Looking at the sequence: 3/10, 2/5, --, 3/5, 7/10
We notice that each term is increasing by 1/10 from the previous term. Let's break it down to make it clear:
First term: 3/10
Second term: 3/10 + 1/10 = 2/5
Third term: 2/5 + 1/10 = ?
Fourth term: ? + 1/10 = 3/5
Fifth term: 3/5 + 1/10 = 7/10
As we can see, each term is obtained by adding 1/10 to the previous term.

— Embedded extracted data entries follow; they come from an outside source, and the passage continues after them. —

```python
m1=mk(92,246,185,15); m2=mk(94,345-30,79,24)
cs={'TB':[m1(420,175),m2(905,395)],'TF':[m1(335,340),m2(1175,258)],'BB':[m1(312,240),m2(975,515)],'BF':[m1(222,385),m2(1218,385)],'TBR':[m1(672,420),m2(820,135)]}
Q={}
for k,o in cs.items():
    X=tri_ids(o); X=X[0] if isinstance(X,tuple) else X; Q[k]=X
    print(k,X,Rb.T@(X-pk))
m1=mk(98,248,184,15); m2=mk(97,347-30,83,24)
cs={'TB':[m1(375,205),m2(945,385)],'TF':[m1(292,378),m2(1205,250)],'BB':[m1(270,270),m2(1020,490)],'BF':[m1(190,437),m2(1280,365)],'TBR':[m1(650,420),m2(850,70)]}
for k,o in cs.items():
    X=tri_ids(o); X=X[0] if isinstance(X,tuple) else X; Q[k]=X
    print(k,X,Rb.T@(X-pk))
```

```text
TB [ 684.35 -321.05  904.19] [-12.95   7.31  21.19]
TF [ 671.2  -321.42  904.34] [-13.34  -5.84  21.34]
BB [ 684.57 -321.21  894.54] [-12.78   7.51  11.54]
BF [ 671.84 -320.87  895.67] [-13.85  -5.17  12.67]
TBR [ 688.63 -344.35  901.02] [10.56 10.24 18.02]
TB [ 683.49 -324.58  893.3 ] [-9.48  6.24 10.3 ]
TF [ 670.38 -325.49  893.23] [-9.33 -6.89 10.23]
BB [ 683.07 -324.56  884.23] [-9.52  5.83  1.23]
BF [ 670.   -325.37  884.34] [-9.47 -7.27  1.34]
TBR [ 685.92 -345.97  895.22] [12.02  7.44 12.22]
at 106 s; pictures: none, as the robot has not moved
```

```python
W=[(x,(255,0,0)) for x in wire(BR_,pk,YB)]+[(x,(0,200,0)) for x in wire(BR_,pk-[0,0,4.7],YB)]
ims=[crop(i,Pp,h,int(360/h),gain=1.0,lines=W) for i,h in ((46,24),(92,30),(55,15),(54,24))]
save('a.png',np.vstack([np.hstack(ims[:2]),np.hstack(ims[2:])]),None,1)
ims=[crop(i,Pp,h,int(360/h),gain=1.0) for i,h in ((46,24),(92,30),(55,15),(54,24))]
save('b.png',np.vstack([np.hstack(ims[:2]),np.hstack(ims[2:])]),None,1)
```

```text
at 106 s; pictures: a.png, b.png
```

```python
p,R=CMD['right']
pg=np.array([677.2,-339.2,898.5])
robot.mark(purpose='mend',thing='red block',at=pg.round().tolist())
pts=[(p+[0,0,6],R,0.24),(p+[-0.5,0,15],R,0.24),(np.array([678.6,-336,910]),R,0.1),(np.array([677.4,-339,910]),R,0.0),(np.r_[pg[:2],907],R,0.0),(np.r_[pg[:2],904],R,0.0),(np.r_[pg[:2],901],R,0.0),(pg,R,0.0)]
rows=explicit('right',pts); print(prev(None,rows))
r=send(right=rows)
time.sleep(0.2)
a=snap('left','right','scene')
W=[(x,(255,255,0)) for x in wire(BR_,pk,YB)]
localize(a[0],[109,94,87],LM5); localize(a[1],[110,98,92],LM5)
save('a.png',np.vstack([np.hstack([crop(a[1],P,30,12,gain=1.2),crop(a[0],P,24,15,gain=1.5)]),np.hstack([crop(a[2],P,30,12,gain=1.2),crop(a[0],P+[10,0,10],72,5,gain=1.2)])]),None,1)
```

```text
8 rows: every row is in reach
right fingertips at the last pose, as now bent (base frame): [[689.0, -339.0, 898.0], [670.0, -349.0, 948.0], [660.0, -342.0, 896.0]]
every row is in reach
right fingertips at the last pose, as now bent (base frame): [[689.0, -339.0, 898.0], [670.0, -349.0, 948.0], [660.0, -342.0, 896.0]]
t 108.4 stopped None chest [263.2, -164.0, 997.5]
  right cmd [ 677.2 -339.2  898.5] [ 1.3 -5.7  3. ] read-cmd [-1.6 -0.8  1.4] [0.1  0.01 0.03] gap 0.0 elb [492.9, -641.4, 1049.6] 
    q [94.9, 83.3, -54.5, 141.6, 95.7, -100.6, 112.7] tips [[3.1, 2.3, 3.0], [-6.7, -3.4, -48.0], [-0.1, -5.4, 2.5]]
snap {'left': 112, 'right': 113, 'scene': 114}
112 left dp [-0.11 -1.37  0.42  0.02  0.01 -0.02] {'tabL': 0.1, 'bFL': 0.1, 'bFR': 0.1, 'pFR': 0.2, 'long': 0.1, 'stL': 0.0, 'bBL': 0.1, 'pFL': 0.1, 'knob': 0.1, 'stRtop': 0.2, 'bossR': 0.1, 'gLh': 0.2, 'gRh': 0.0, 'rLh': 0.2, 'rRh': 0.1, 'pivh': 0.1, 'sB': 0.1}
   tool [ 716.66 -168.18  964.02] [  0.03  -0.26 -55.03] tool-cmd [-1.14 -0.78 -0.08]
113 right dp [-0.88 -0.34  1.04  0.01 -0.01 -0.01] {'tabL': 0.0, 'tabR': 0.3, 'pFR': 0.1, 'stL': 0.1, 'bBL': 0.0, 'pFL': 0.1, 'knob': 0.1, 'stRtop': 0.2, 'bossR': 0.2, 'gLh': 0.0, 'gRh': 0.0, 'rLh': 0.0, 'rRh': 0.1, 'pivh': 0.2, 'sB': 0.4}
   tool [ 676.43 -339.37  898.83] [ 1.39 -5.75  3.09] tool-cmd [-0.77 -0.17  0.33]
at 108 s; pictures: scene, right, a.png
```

Now, let's find the unknown term (the third term) by following the pattern.
Second term: 2/5
2/5 + 1/10 = 4/10 + 1/10 = 5/10
So, the unknown term (the third term) is 5/10.
To summarize, the rule for this sequence is to add 1/10 to the previous term. And the unknown term (the third term) is 5/10.